ボリスはふむ、と言って、封筒からいくばくか金を抜いた。


「せめて、これだけは取っておいてくれ。仕事をさせて、タダというわけにはいかない。こちらにも面子があるんでね」


ナギは迷いつつ受け取った。



――植物に、また、さわれた。


 ナギは帰り道、松の香りがついたてのひらを見つめた。


――しばらくは、あの松のめんどうを見られる。


 それを考えると、胸が高鳴った。


――でも……。


封筒の存在を思い出し、開けてみる。銀貨が何枚か出てきた。
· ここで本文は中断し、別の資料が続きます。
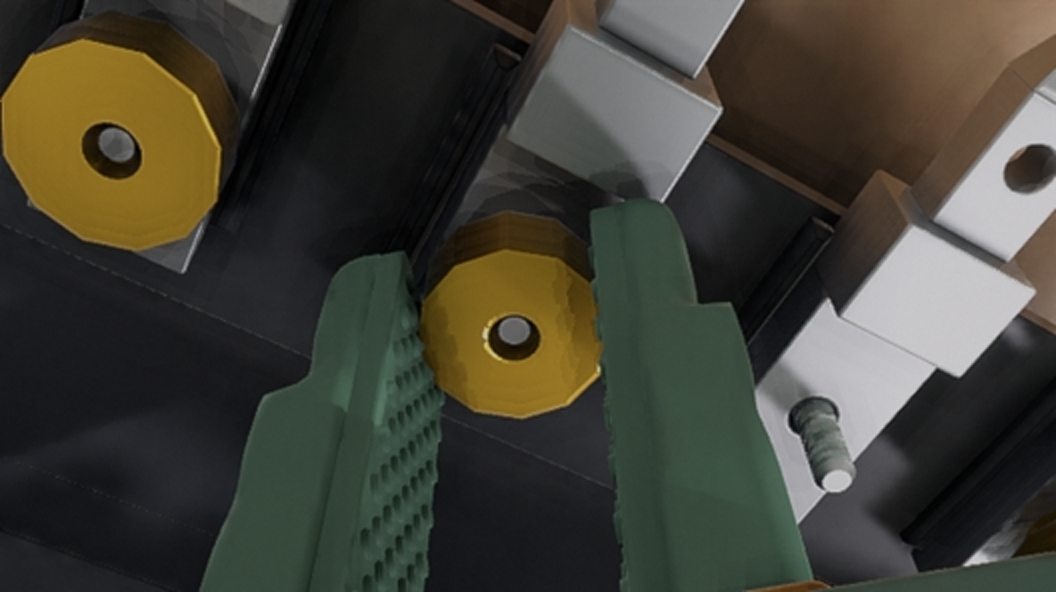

それは、ナギのひと月分の稼ぎだった。


――こんなに……。


ボリスが何者かを思い出し、ナギは現実に引き戻される。


――でも、この金があれば。


 ユメリアは八百屋で安いクズ野菜を買わないでいいだろう。家賃を払った後、ふたりでひとつのフィッシュ・アンド・チップスを分け合って食べないでもすむ。ユメリアに服だって買ってやれる。


――だいじょうぶ、庭師の仕事で、ちゃんと稼いだ金だ。


 ナギは不安に蓋をして、銀貨をにぎりしめ、家路をたどった。